La obra literaria de nuestro escritor más universal, a quien se le reconoce el mérito de ser el creador de la primera novela moderna y la influencia en multitud de autores que le sucedieron, está ligada a su pasado como soldado, una profesión que ejerció entre 1569 y 1584 y en la que profundizó en valores como la valentía, el compromiso y la justicia.
En 1547, en los últimos días de septiembre - posiblemente el 29 por ser el día de San Miguel Arcángel - se presume que tuvo lugar el nacimiento del insigne escritor Miguel de Cervantes y Saavedra. Así se deduce de su partida de bautismo fechada el 9 de octubre de ese mismo año en la parroquia de Santa María la Mayor, en Alcalá de Henares.

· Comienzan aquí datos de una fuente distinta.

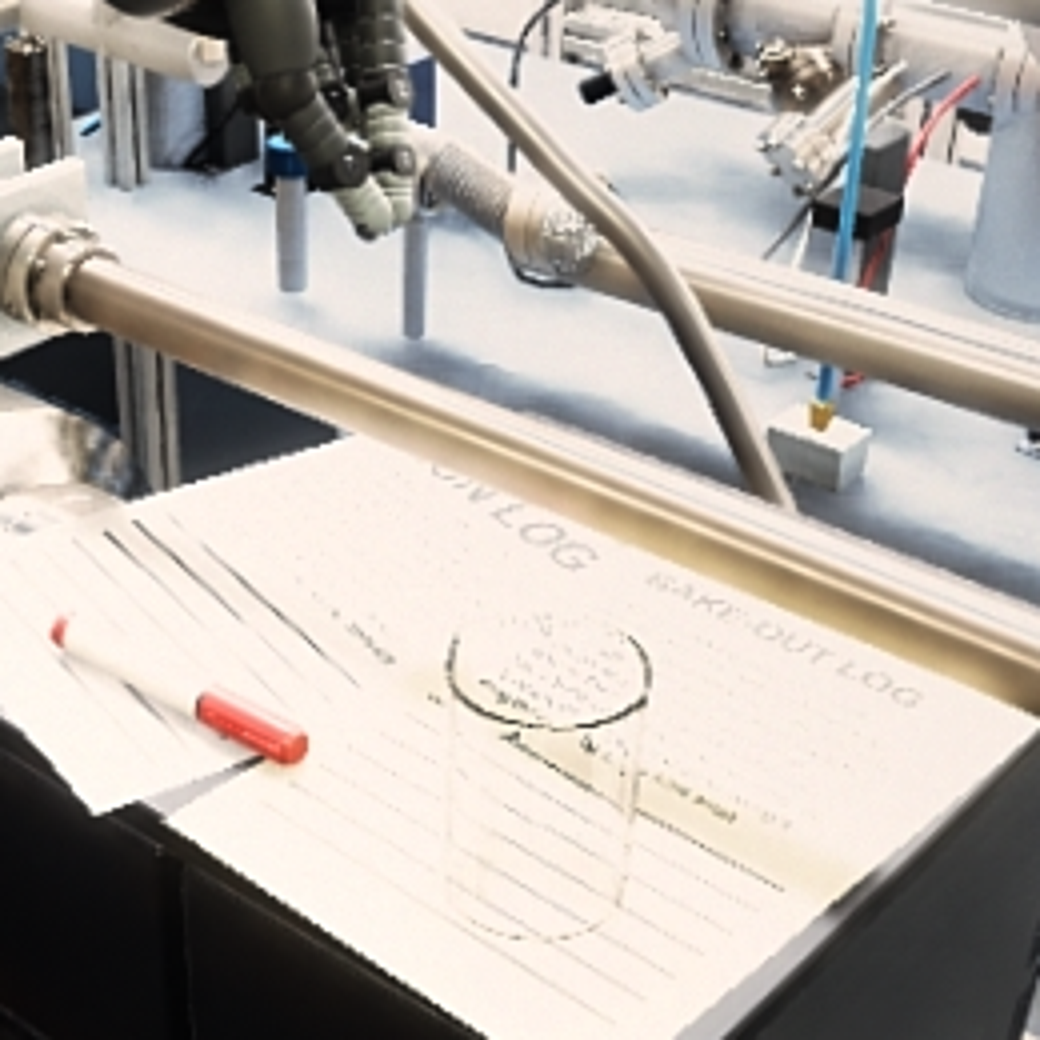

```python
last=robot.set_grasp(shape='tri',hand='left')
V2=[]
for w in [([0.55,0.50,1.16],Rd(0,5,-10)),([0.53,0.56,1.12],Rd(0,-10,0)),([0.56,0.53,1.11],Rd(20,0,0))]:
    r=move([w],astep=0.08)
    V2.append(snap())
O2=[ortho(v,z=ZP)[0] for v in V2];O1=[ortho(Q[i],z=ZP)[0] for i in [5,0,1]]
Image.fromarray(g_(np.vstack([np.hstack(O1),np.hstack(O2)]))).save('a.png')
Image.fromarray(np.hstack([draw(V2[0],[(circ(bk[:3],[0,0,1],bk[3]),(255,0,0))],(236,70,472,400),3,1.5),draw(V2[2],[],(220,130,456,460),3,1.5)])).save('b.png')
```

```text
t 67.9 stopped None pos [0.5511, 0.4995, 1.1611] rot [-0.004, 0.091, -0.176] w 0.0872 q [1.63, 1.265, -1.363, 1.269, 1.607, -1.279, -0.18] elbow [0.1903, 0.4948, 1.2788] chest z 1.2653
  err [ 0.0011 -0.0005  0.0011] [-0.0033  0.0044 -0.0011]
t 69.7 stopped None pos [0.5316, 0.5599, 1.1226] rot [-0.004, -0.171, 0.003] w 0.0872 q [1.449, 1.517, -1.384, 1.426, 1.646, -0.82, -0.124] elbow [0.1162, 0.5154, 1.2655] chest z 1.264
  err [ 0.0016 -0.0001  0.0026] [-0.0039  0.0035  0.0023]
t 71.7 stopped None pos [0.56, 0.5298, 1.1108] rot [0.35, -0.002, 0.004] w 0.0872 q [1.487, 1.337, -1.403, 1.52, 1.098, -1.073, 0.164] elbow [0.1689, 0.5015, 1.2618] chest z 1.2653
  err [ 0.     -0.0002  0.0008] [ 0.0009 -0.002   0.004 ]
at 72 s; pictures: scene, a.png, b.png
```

Genio de las letras y de la literatura universal, su vida y su destino como novelista, poeta y dramaturgo estuvieron ligados también a la historia y al Ejército, ya que antes de alcanzar la gloria como escritor, Cervantes fue ante todo militar. Viejo soldado de los tercios españoles, una de las unidades de Infantería más duras y eficaces del siglo XVI, sus vivencias ejerciendo el oficio de las armas están presentes en toda su obra y, muy especialmente, en el inmortal don Quijote.
Su destacada vida militar pasó por alistarse en la compañía del capitán Diego de Urbina, perteneciente al Tercio de Miguel de Moncada. En sus filas, Cervantes combatió en la batalla naval de Lepanto en 1571, donde resultó herido en el pecho y en la mano izquierda, la cual quedó inutilizada para siempre y le valió el sobrenombre de ‘el manco de Lepanto’. Tras esta gesta, entró como soldado aventajado a la compañía de Manuel Ponce de León, encuadrada primero en el Tercio de Lope de Figueroa y, después, en el de Sicilia, del que hoy son herederos el Regimiento Acorazado ‘Córdoba’ nº10 y el Regimiento de Infantería ‘Tercio Viejo de Sicilia’ nº 67, respectivamente.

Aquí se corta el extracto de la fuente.